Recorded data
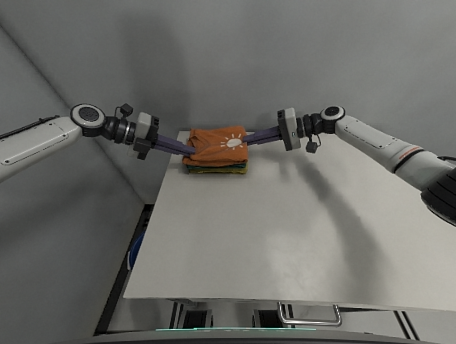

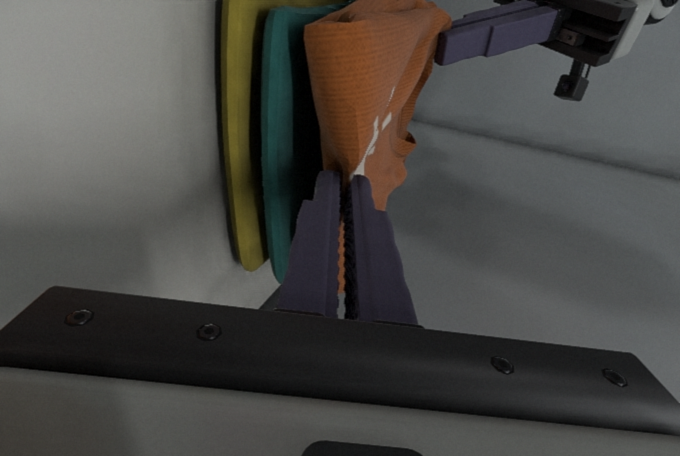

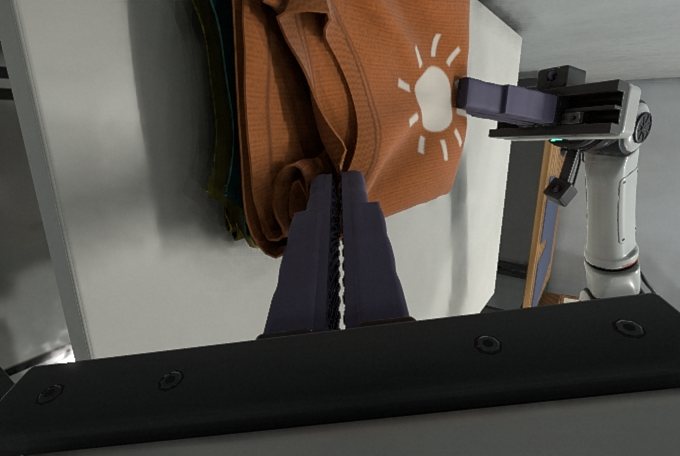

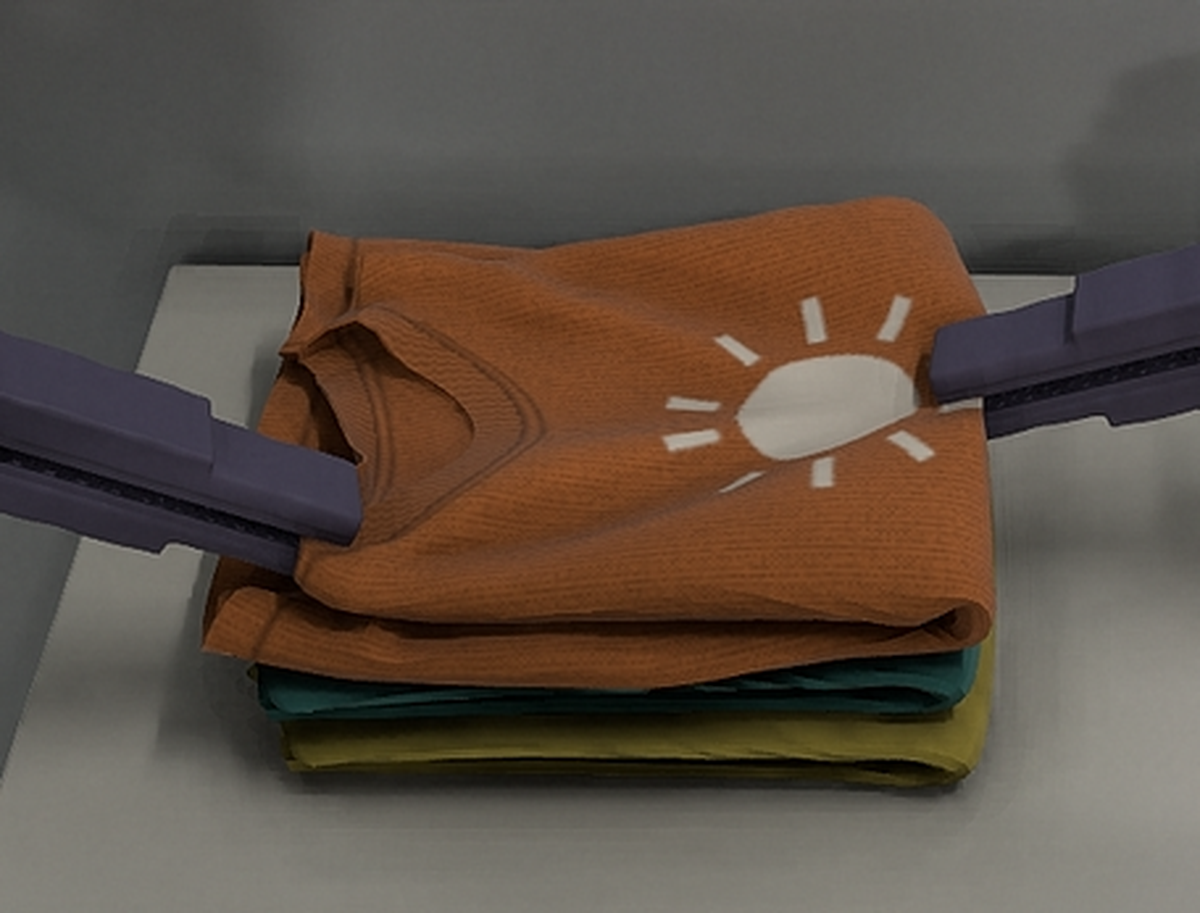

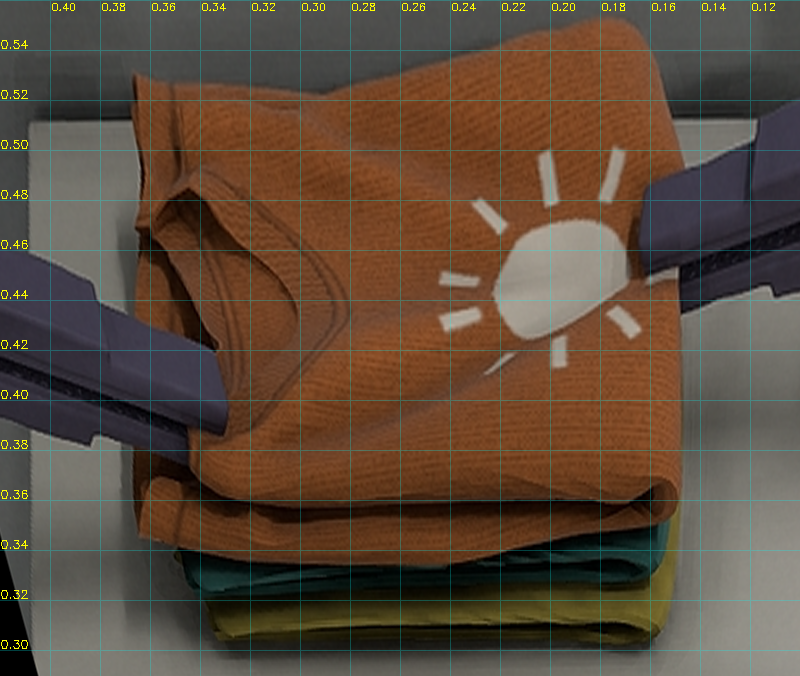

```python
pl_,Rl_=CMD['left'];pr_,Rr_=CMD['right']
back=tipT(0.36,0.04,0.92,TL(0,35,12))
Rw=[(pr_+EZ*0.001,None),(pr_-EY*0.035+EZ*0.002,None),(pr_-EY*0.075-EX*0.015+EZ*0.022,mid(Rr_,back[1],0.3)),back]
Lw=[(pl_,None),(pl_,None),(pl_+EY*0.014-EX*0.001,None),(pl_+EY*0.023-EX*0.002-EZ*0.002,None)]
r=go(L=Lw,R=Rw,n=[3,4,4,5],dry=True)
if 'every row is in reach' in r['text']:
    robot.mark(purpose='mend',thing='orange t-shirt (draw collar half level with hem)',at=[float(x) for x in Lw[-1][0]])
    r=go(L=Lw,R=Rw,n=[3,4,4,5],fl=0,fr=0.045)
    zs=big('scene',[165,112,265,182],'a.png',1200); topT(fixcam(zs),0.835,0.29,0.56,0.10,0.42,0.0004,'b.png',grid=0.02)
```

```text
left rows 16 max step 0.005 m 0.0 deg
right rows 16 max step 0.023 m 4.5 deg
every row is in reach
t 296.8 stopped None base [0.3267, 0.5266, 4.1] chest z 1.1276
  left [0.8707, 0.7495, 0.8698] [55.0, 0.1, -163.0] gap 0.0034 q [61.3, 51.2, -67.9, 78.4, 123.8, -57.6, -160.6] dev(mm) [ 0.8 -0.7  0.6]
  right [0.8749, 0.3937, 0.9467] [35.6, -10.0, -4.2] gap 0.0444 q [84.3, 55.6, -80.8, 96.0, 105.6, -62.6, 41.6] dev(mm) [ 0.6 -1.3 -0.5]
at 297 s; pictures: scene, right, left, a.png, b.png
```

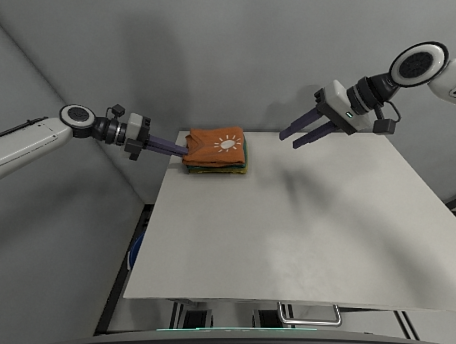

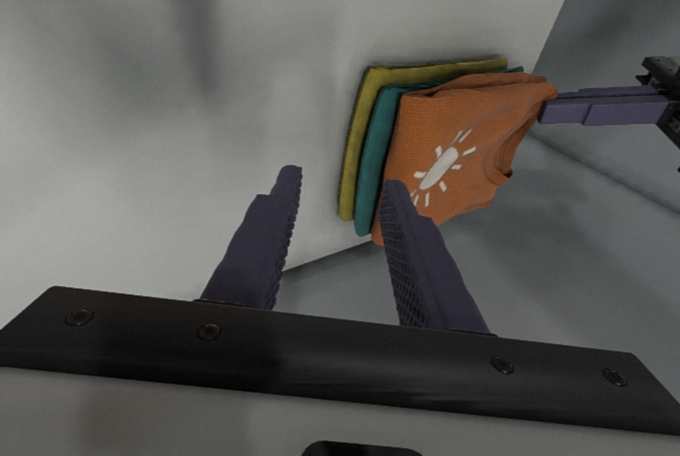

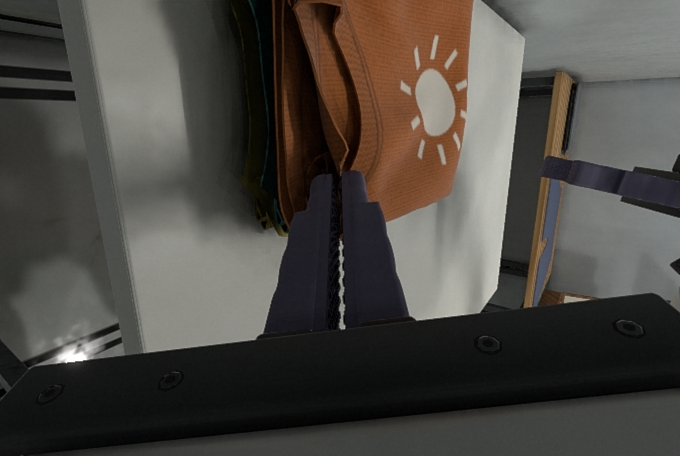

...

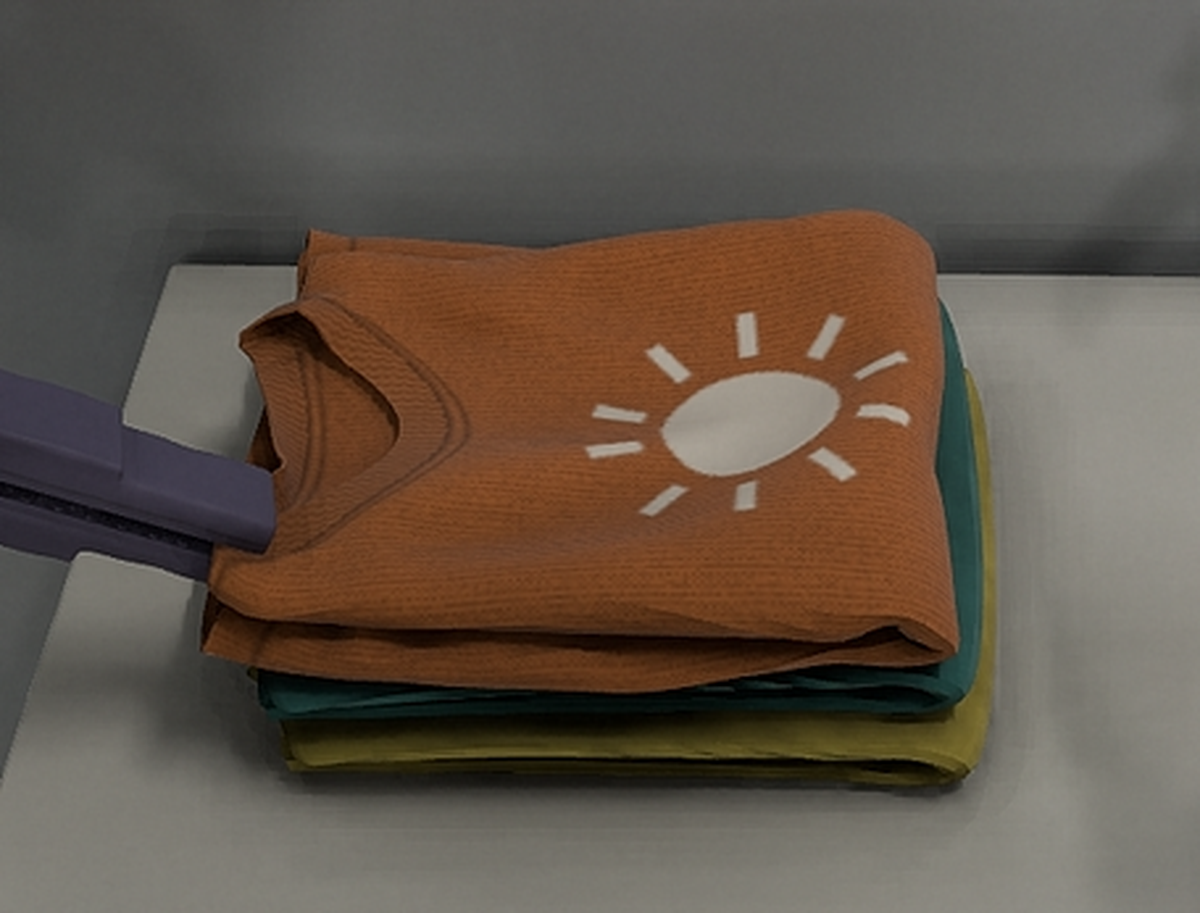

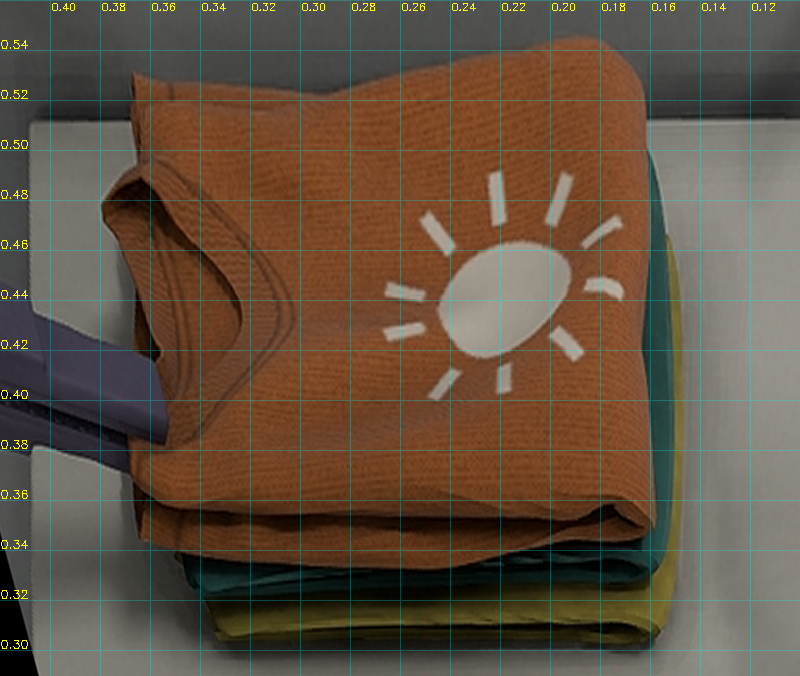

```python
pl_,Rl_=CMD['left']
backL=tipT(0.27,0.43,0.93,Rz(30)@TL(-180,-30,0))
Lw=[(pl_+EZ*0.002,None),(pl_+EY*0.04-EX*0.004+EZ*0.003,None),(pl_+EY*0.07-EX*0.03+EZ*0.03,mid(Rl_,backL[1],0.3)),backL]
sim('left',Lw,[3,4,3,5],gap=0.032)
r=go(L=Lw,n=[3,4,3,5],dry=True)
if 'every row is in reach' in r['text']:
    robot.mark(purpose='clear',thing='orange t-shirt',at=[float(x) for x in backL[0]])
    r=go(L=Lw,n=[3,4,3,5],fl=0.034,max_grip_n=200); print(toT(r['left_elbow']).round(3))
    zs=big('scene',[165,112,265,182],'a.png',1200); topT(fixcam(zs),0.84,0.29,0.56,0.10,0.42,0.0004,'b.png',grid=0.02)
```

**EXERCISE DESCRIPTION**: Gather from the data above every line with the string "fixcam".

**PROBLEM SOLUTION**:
    zs=big('scene',[165,112,265,182],'a.png',1200); topT(fixcam(zs),0.835,0.29,0.56,0.10,0.42,0.0004,'b.png',grid=0.02)
    zs=big('scene',[165,112,265,182],'a.png',1200); topT(fixcam(zs),0.84,0.29,0.56,0.10,0.42,0.0004,'b.png',grid=0.02)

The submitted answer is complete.